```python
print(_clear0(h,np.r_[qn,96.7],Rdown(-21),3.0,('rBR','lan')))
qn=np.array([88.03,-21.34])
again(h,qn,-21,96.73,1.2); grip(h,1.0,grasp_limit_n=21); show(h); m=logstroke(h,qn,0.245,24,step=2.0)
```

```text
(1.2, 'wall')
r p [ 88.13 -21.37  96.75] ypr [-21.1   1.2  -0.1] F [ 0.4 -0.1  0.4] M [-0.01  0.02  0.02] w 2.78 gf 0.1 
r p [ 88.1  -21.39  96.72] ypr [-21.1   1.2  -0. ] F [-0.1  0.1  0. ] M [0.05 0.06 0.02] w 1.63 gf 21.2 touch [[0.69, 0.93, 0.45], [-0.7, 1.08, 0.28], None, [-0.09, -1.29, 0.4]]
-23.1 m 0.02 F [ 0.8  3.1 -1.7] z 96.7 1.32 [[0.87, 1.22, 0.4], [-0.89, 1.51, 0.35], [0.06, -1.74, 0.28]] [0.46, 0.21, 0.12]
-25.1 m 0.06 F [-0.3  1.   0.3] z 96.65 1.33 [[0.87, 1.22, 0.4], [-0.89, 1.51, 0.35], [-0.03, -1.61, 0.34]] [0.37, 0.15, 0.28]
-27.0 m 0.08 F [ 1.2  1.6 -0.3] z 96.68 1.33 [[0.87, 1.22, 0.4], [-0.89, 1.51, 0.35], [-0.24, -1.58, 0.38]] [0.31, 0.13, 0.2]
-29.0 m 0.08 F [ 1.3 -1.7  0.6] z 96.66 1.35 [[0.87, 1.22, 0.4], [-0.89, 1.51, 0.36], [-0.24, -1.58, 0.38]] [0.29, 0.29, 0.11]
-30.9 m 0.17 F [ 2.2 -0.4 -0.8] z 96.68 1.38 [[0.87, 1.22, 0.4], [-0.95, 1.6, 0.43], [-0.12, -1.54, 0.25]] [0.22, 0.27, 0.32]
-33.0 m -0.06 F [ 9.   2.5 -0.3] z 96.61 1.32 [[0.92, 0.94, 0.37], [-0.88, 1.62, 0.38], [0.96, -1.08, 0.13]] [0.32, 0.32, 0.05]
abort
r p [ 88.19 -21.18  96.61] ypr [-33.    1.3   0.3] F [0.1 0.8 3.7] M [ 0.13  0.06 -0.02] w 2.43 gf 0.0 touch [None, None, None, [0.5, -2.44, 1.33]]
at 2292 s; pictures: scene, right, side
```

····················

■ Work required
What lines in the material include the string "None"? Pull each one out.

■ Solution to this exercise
r p [ 88.1  -21.39  96.72] ypr [-21.1   1.2  -0. ] F [-0.1  0.1  0. ] M [0.05 0.06 0.02] w 1.63 gf 21.2 touch [[0.69, 0.93, 0.45], [-0.7, 1.08, 0.28], None, [-0.09, -1.29, 0.4]]
r p [ 88.19 -21.18  96.61] ypr [-33.    1.3   0.3] F [0.1 0.8 3.7] M [ 0.13  0.06 -0.02] w 2.43 gf 0.0 touch [None, None, None, [0.5, -2.44, 1.33]]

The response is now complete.